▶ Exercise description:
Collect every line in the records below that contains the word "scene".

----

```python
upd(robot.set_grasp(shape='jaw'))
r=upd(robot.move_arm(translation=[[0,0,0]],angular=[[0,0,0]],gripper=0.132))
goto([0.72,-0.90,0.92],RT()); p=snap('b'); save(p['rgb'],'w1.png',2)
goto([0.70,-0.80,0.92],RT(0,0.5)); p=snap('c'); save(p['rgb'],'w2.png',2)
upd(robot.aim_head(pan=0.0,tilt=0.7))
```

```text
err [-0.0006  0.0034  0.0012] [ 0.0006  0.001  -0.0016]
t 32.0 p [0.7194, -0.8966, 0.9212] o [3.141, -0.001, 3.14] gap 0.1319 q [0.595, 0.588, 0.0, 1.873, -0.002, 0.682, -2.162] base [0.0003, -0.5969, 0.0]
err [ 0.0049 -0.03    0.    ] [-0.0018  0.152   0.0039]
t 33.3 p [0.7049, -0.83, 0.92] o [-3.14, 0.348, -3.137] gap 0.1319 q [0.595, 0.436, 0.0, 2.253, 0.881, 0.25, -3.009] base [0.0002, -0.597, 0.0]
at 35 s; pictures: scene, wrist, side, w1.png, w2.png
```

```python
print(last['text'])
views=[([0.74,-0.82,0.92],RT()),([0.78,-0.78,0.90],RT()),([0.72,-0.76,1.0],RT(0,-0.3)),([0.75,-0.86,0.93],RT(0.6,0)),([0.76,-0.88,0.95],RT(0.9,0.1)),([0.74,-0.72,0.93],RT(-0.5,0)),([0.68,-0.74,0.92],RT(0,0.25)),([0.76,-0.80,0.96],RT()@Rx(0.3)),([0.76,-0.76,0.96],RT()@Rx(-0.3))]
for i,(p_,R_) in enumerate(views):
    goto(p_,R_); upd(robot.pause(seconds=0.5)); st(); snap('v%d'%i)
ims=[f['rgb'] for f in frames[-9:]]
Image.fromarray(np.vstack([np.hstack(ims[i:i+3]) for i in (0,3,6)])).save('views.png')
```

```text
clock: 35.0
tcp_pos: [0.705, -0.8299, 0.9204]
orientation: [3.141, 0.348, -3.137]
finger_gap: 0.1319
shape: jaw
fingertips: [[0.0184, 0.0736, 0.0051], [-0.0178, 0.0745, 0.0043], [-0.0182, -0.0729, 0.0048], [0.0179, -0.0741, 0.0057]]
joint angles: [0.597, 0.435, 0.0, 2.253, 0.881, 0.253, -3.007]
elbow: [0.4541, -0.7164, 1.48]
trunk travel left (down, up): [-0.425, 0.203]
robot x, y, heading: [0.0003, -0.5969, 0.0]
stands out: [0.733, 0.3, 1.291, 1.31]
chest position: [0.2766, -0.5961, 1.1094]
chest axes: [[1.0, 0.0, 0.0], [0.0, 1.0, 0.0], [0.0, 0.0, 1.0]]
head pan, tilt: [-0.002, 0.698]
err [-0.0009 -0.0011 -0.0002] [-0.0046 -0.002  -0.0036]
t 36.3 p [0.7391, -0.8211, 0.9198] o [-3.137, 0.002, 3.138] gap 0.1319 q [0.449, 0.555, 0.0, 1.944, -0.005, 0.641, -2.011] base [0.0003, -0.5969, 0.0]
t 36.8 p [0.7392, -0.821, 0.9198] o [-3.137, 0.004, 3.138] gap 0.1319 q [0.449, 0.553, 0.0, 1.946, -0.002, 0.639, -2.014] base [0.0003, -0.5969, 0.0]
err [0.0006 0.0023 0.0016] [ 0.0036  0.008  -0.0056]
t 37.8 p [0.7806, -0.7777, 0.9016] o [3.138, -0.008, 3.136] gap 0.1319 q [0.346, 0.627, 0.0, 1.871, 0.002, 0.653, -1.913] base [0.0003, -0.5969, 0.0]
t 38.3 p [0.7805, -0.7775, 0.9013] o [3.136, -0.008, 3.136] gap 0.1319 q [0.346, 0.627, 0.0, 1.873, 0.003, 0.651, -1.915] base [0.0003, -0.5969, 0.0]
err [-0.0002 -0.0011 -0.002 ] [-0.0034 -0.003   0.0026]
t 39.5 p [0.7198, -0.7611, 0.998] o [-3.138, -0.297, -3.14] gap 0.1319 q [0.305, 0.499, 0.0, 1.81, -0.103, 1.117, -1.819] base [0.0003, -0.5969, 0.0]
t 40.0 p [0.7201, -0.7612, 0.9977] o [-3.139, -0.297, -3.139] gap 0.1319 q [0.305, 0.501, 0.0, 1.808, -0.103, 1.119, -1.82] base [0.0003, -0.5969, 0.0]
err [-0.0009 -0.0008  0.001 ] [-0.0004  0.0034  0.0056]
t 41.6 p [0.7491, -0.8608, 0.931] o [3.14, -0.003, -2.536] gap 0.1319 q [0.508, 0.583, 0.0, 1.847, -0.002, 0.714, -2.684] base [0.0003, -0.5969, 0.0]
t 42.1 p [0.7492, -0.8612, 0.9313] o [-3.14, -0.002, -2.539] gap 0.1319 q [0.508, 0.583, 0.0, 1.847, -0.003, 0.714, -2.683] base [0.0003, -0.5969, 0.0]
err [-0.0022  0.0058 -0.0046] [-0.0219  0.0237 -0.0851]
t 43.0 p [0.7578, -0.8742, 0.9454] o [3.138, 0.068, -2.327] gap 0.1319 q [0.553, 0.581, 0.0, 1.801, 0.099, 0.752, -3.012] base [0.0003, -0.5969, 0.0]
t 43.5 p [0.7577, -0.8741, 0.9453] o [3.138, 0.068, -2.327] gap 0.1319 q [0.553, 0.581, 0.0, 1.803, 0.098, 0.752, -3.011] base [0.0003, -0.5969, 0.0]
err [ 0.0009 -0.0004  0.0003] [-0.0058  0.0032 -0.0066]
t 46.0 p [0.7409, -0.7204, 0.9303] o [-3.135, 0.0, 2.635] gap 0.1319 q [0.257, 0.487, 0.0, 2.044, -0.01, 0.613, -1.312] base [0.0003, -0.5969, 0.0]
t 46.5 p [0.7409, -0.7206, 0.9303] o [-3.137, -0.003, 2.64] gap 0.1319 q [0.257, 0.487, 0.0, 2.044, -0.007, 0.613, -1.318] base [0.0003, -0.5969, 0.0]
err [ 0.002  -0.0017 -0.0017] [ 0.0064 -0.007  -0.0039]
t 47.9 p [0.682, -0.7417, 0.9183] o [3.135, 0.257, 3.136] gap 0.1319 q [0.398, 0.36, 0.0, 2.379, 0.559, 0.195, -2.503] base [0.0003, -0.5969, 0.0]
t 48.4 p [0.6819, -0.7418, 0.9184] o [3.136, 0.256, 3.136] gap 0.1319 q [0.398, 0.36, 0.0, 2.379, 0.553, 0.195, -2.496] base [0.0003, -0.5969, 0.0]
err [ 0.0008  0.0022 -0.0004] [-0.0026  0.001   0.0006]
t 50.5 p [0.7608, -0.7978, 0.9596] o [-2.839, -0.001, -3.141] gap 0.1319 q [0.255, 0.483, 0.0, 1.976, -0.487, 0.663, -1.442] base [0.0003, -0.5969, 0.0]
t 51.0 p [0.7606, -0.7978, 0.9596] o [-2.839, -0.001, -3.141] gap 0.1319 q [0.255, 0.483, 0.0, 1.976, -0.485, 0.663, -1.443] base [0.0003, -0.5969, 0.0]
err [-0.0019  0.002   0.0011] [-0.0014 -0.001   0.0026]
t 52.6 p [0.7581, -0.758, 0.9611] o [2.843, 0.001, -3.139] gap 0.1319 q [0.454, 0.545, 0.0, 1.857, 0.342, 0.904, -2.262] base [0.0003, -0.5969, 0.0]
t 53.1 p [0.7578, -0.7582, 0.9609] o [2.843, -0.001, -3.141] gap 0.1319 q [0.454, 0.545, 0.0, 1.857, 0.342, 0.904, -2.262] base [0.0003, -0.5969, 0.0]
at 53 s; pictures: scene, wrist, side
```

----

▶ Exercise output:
at 35 s; pictures: scene, wrist, side, w1.png, w2.png
at 53 s; pictures: scene, wrist, side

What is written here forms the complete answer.